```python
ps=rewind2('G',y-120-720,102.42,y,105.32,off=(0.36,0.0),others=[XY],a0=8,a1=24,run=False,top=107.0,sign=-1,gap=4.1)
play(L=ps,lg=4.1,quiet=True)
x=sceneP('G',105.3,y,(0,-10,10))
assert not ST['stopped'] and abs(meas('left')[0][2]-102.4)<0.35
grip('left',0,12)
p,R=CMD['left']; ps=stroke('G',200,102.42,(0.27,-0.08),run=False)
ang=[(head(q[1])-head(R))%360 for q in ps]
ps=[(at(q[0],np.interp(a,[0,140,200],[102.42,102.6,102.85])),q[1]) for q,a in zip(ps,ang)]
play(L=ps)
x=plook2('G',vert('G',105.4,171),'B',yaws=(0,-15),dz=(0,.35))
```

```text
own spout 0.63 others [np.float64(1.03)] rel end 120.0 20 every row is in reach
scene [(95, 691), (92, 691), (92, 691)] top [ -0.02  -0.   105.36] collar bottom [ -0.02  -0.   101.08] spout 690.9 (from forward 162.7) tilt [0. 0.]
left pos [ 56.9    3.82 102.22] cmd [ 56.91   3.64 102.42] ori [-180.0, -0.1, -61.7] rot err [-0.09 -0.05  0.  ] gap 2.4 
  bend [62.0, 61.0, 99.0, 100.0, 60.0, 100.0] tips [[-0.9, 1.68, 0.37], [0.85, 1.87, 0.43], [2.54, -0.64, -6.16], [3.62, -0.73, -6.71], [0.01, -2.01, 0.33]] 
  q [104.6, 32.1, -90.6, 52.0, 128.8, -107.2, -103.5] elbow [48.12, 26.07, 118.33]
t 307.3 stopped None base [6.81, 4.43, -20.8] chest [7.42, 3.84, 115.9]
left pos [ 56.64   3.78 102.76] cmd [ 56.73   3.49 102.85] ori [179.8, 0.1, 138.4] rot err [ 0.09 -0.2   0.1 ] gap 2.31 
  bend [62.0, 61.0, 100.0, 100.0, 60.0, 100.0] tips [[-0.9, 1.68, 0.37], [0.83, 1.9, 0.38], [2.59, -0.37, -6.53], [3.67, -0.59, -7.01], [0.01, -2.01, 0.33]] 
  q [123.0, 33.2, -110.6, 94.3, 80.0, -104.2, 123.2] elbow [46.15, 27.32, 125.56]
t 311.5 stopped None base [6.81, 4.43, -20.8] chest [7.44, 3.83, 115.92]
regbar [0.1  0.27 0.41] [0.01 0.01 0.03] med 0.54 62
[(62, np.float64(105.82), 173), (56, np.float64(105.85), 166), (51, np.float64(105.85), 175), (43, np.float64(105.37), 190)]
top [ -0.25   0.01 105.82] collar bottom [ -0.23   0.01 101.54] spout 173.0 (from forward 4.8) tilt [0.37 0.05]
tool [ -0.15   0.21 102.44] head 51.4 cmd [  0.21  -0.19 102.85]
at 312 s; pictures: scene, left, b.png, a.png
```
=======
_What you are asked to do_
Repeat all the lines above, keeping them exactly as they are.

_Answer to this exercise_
```python
ps=rewind2('G',y-120-720,102.42,y,105.32,off=(0.36,0.0),others=[XY],a0=8,a1=24,run=False,top=107.0,sign=-1,gap=4.1)
play(L=ps,lg=4.1,quiet=True)
x=sceneP('G',105.3,y,(0,-10,10))
assert not ST['stopped'] and abs(meas('left')[0][2]-102.4)<0.35
grip('left',0,12)
p,R=CMD['left']; ps=stroke('G',200,102.42,(0.27,-0.08),run=False)
ang=[(head(q[1])-head(R))%360 for q in ps]
ps=[(at(q[0],np.interp(a,[0,140,200],[102.42,102.6,102.85])),q[1]) for q,a in zip(ps,ang)]
play(L=ps)
x=plook2('G',vert('G',105.4,171),'B',yaws=(0,-15),dz=(0,.35))
```

```text
own spout 0.63 others [np.float64(1.03)] rel end 120.0 20 every row is in reach
scene [(95, 691), (92, 691), (92, 691)] top [ -0.02  -0.   105.36] collar bottom [ -0.02  -0.   101.08] spout 690.9 (from forward 162.7) tilt [0. 0.]
left pos [ 56.9    3.82 102.22] cmd [ 56.91   3.64 102.42] ori [-180.0, -0.1, -61.7] rot err [-0.09 -0.05  0.  ] gap 2.4 
  bend [62.0, 61.0, 99.0, 100.0, 60.0, 100.0] tips [[-0.9, 1.68, 0.37], [0.85, 1.87, 0.43], [2.54, -0.64, -6.16], [3.62, -0.73, -6.71], [0.01, -2.01, 0.33]] 
  q [104.6, 32.1, -90.6, 52.0, 128.8, -107.2, -103.5] elbow [48.12, 26.07, 118.33]
t 307.3 stopped None base [6.81, 4.43, -20.8] chest [7.42, 3.84, 115.9]
left pos [ 56.64   3.78 102.76] cmd [ 56.73   3.49 102.85] ori [179.8, 0.1, 138.4] rot err [ 0.09 -0.2   0.1 ] gap 2.31 
  bend [62.0, 61.0, 100.0, 100.0, 60.0, 100.0] tips [[-0.9, 1.68, 0.37], [0.83, 1.9, 0.38], [2.59, -0.37, -6.53], [3.67, -0.59, -7.01], [0.01, -2.01, 0.33]] 
  q [123.0, 33.2, -110.6, 94.3, 80.0, -104.2, 123.2] elbow [46.15, 27.32, 125.56]
t 311.5 stopped None base [6.81, 4.43, -20.8] chest [7.44, 3.83, 115.92]
regbar [0.1  0.27 0.41] [0.01 0.01 0.03] med 0.54 62
[(62, np.float64(105.82), 173), (56, np.float64(105.85), 166), (51, np.float64(105.85), 175), (43, np.float64(105.37), 190)]
top [ -0.25   0.01 105.82] collar bottom [ -0.23   0.01 101.54] spout 173.0 (from forward 4.8) tilt [0.37 0.05]
tool [ -0.15   0.21 102.44] head 51.4 cmd [  0.21  -0.19 102.85]
at 312 s; pictures: scene, left, b.png, a.png
```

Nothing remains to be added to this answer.